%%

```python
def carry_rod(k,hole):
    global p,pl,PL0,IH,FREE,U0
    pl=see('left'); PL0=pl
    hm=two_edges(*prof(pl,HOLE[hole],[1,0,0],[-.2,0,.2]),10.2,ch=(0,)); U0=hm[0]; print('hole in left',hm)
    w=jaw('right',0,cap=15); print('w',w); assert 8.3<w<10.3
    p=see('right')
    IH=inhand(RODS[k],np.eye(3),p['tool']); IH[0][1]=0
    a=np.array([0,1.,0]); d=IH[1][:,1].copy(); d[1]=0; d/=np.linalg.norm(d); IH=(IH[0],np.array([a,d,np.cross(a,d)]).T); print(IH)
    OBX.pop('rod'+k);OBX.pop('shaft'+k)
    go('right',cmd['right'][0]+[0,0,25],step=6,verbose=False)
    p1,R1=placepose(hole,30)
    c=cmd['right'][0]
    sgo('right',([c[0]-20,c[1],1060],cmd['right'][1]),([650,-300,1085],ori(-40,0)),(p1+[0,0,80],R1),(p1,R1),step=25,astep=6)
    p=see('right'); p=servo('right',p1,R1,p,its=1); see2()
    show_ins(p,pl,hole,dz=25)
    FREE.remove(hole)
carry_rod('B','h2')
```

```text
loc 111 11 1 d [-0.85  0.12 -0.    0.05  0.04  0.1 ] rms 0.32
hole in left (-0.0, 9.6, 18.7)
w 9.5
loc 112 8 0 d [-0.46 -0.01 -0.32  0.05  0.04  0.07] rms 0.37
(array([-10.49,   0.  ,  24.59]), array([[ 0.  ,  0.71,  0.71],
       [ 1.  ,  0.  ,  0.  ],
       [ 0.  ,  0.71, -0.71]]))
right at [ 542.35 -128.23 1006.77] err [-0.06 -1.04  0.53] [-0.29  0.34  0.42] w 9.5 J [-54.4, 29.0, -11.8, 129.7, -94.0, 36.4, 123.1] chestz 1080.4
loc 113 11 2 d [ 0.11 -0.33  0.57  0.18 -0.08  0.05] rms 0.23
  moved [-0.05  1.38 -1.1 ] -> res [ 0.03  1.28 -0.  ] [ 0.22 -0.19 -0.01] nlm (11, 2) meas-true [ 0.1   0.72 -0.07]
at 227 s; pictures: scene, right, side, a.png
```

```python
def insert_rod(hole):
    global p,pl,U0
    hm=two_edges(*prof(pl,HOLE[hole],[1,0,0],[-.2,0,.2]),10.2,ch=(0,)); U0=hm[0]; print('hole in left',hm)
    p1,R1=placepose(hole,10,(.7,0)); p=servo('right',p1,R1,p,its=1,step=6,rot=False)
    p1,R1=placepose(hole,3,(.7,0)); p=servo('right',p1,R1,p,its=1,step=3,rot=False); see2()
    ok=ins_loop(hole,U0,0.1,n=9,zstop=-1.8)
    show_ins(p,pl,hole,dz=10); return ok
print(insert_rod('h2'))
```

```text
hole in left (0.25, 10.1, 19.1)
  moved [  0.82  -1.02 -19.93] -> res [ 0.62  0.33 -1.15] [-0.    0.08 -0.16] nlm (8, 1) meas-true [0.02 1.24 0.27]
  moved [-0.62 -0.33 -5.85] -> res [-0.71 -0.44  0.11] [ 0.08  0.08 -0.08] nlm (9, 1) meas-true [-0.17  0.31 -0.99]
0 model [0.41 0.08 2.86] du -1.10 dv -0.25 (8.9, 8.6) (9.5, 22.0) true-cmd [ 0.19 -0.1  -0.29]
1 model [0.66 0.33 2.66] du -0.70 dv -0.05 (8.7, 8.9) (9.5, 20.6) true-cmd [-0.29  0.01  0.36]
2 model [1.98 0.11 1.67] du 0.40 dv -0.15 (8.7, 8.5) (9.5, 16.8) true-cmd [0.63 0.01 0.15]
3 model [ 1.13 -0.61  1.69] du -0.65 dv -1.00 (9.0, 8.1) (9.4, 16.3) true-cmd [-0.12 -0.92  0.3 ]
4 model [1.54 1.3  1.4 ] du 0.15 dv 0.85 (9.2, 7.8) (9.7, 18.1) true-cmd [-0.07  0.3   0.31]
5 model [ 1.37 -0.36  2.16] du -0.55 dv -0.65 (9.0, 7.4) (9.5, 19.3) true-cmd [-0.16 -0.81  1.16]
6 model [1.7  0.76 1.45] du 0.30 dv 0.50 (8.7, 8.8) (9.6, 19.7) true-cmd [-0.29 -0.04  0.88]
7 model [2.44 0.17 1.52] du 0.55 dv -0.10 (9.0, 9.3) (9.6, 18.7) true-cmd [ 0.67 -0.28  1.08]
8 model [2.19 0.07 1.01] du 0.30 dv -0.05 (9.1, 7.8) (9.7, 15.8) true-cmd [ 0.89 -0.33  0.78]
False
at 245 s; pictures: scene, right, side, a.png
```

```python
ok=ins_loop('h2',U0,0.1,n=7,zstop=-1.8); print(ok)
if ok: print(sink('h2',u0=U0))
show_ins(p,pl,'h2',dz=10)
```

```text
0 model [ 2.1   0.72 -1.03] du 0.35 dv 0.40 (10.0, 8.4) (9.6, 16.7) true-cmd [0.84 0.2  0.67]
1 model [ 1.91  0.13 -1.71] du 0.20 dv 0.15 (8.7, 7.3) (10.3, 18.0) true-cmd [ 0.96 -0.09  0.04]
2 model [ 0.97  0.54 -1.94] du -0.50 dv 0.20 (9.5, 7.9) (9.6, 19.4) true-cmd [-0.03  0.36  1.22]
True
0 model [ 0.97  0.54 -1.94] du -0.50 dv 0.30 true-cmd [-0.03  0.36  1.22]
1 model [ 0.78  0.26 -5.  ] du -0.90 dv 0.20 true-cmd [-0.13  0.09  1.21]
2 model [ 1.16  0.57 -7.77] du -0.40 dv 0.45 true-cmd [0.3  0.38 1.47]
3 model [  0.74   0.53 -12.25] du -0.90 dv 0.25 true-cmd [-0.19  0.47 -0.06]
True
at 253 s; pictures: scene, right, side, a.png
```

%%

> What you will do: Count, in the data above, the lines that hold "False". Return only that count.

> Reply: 4